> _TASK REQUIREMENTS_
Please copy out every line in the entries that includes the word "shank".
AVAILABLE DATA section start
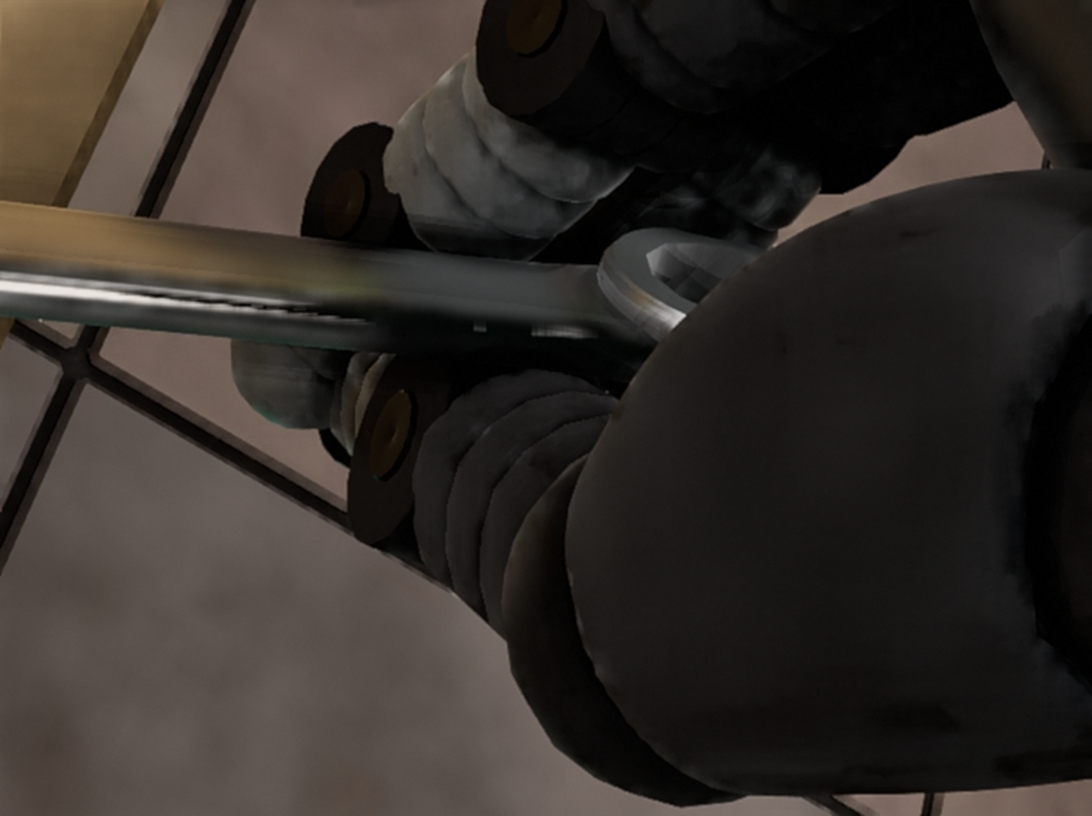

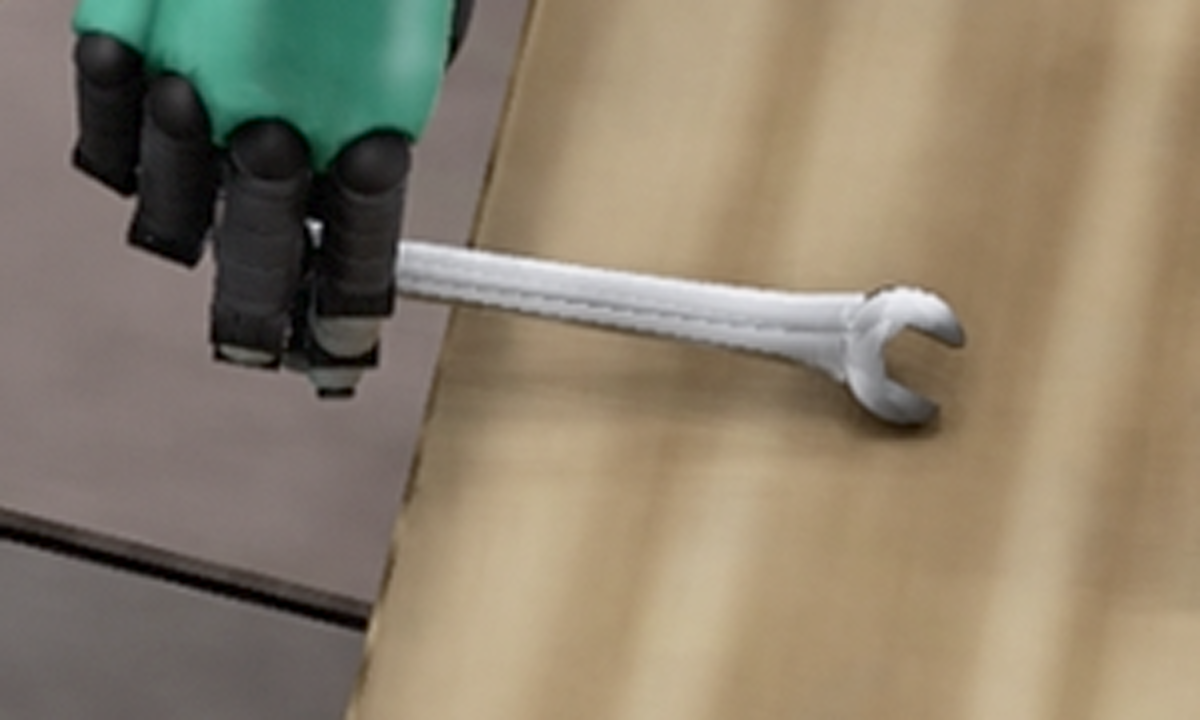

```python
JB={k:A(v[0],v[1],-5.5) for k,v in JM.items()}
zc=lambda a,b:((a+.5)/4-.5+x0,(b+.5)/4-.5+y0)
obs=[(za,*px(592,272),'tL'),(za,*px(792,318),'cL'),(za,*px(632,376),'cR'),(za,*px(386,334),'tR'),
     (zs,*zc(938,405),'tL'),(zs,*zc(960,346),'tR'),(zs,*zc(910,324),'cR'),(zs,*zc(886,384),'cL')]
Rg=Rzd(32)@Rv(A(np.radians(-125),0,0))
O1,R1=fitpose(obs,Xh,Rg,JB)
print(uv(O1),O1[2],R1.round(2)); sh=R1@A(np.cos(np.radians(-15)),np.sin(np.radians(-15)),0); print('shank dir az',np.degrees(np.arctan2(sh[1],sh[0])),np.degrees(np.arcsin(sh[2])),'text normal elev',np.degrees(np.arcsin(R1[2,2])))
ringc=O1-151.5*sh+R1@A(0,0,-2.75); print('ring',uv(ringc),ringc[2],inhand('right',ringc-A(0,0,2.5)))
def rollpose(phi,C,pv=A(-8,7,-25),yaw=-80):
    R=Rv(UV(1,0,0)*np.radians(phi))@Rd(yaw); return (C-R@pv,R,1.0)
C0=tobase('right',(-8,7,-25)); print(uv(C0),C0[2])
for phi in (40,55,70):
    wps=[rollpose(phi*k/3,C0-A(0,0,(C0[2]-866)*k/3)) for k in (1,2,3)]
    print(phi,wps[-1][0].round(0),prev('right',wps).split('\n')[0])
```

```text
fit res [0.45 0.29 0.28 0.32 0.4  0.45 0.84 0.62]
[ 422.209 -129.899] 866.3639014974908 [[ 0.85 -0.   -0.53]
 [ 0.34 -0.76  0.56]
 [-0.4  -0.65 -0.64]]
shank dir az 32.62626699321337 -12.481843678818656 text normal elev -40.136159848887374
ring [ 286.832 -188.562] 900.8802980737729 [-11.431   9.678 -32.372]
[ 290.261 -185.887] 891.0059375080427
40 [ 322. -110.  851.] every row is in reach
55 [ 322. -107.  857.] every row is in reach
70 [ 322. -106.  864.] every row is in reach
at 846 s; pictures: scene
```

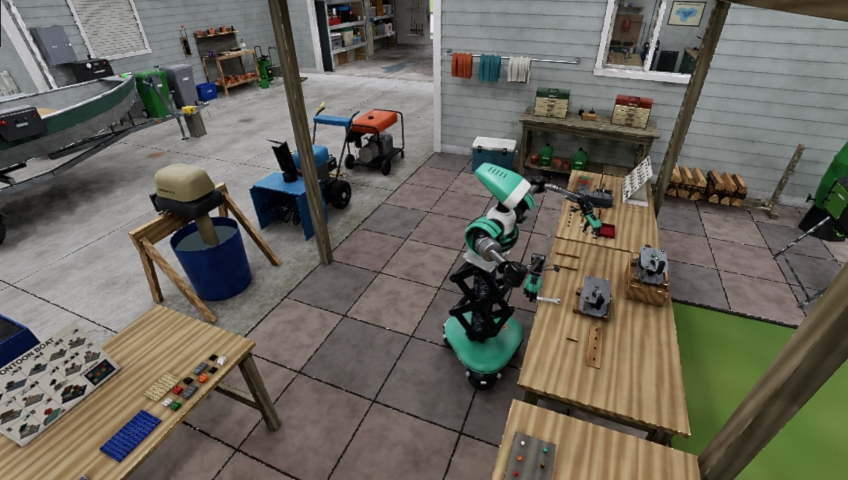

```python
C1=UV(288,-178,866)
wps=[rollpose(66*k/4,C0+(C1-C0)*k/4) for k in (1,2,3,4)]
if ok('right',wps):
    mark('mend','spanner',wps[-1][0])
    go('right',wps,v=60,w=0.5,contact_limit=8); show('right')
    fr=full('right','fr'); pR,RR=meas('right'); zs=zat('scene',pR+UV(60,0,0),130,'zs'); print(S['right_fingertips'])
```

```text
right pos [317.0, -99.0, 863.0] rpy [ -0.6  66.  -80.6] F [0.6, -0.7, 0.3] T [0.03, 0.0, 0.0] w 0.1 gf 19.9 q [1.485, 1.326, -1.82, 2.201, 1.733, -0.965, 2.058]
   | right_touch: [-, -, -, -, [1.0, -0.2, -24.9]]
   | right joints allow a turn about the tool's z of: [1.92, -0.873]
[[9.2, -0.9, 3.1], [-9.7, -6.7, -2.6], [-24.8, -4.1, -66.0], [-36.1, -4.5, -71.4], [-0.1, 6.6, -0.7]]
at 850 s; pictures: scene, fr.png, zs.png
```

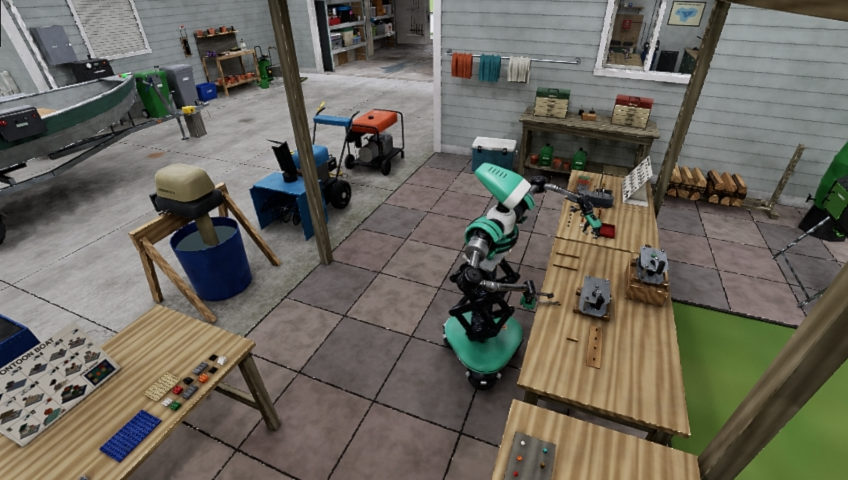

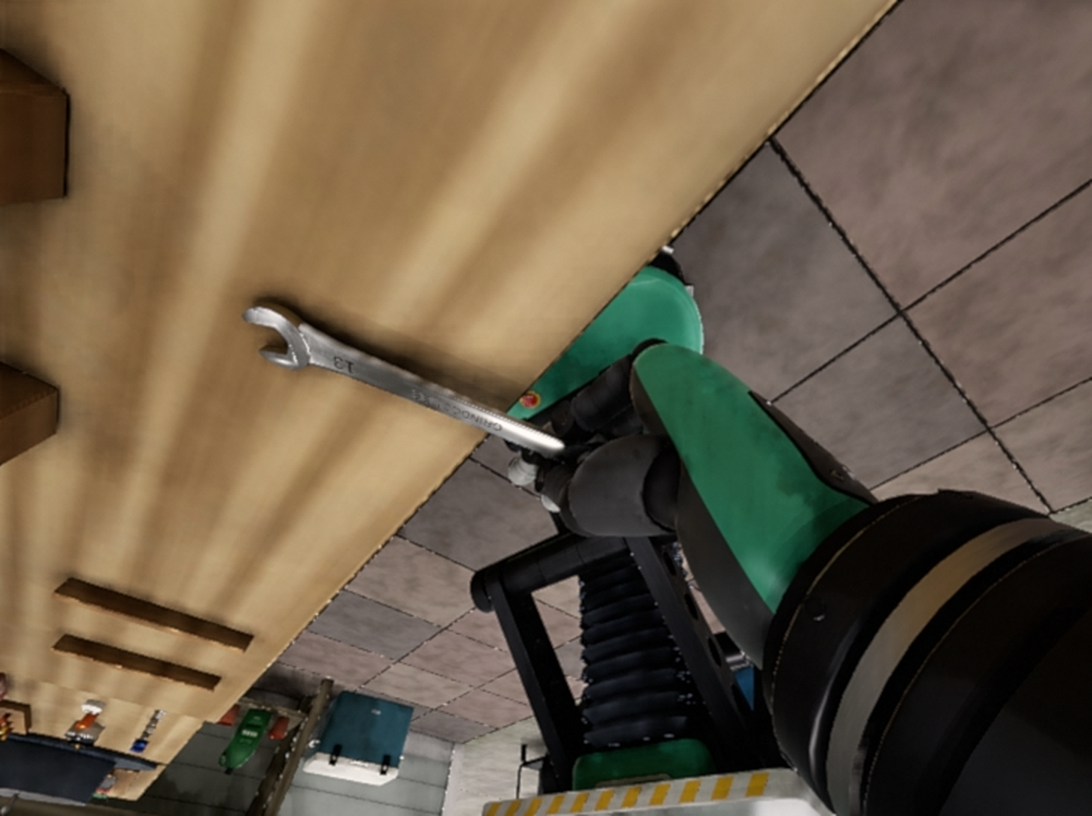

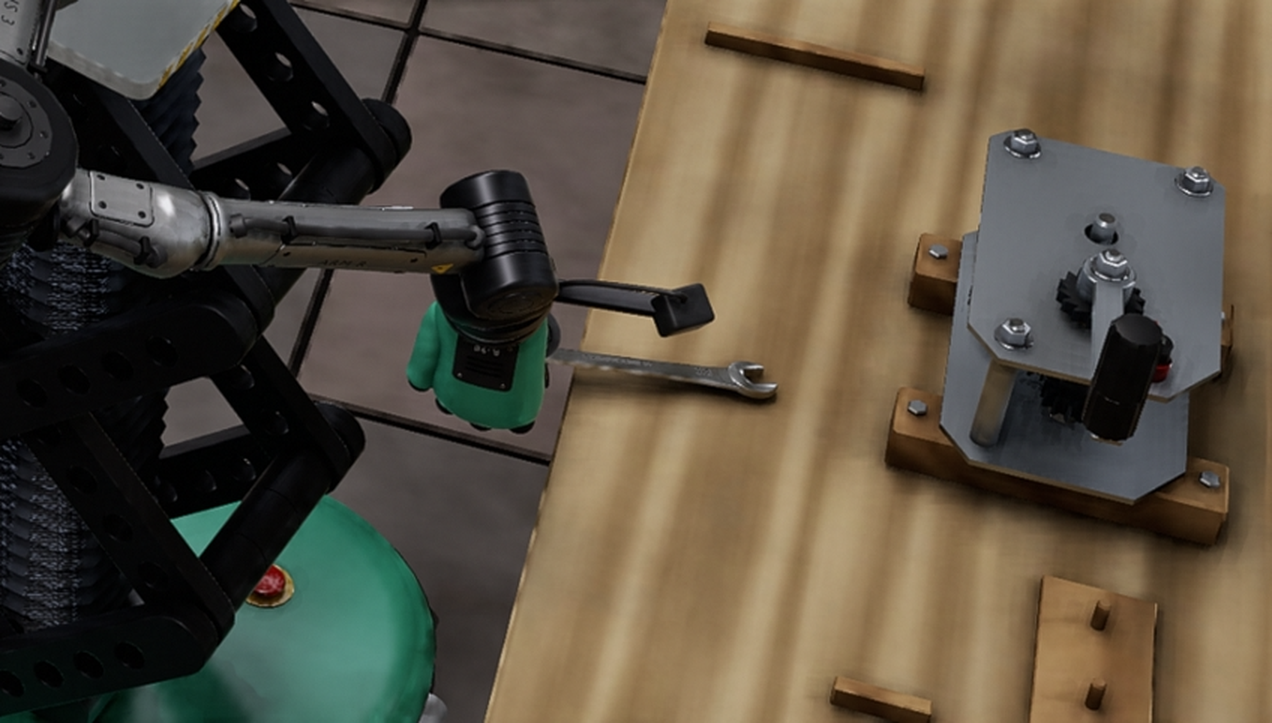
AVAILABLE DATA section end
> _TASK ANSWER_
print(uv(O1),O1[2],R1.round(2)); sh=R1@A(np.cos(np.radians(-15)),np.sin(np.radians(-15)),0); print('shank dir az',np.degrees(np.arctan2(sh[1],sh[0])),np.degrees(np.arcsin(sh[2])),'text normal elev',np.degrees(np.arcsin(R1[2,2])))
shank dir az 32.62626699321337 -12.481843678818656 text normal elev -40.136159848887374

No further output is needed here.